Always choosing the first remaining element as the first item in the pair avoids generating the same pairings with the pairs in different order.

As with the standard algorithm, you can generate the permutations in place without making copies of the array, by swapping elements in place, recursing and then swapping back.

Here is some C code to demonstrate the algorithm (I realise this question is tagged Fortran but just think of it as pseudo code). This code passes the list and count when it recurses, but you could implement it with items and itemcount as global variables:

// start is the current position in the list, advancing by 2 each time
// pass 0 as start when calling at the top level
void generatePairings(int* items, int itemcount, int start)
{
    if(itemcount & 1)
        return; // must be an even number of items

    // is this a complete pairing?
    if(start == itemcount)
    {
        // output pairings:
        int i;
        for(i = 0; i<itemcount; i+=2)
        {
            printf("[%d, %d] ", items[i], items[i+1]);
        }
        printf("\n");
        return;
    }

    // for the next pair, choose the first element in the list for the
    // first item in the pair (meaning we don't have to do anything 
    // but leave it in place), and each of the remaining elements for
    // the second item:
    int j;
    for(j = start+1; j<itemcount; j++)
    {
        // swap start+1 and j:
        int temp = items[start+1];
        items[start+1] = items[j];
        items[j] = temp;

        // recurse:
        generatePairings(items, itemcount, start+2);

        // swap them back:
        temp = items[start+1];
        items[start+1] = items[j];
        items[j] = temp;
    }
}

int main(void) {
    int items[6] = {1, 2, 3, 4, 5, 6};
    generatePairings(items, 6, 0);

    return 0;
}

Output:

[1, 2] [3, 4] [5, 6] 
[1, 2] [3, 5] [4, 6] 
[1, 2] [3, 6] [5, 4] 
[1, 3] [2, 4] [5, 6] 
[1, 3] [2, 5] [4, 6] 
[1, 3] [2, 6] [5, 4] 
[1, 4] [3, 2] [5, 6] 
[1, 4] [3, 5] [2, 6] 
[1, 4] [3, 6] [5, 2] 
[1, 5] [3, 4] [2, 6] 
[1, 5] [3, 2] [4, 6] 
[1, 5] [3, 6] [2, 4] 
[1, 6] [3, 4] [5, 2] 
[1, 6] [3, 5] [4, 2] 
[1, 6] [3, 2] [5, 4] 

If you are doing this on a list of large objects, it's more efficient to permute a list of indices and then use those to index into your array of objects, rather than doing expensive swap operations on large amounts of data.

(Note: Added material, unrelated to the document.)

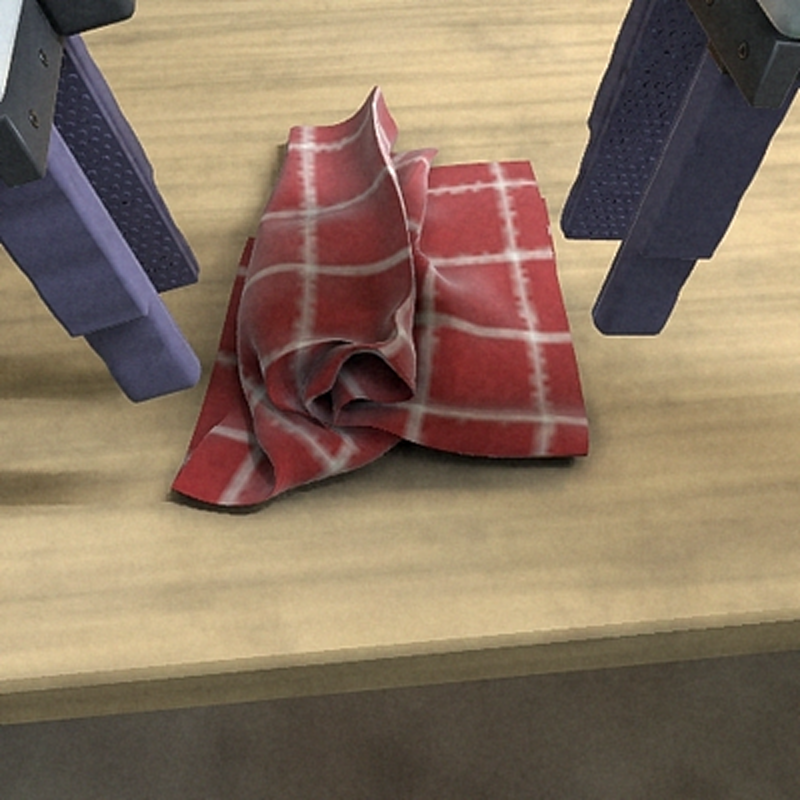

Wow. Now there's a blast from the past. I wrote about this back in 1993 and provided Pascal source code for it. Surprisingly, the article in which it appeared is available online at http://www.drdobbs.com/database/algorithm-alley/184409099#02e5_000d.

Basically, I adapted a selection sort algorithm:

for x = 0 to n-2
    for y = x+1 to n-1
        write x, y

The problem with that approach is that it generates {1,2},{1,3},{1,4},{2,3},{2,4}...

It turns out that you can modify that output by maintaining a swap array that you manipulate after every iteration of the outer loop. Here's the Pascal source code that I supplied with the article.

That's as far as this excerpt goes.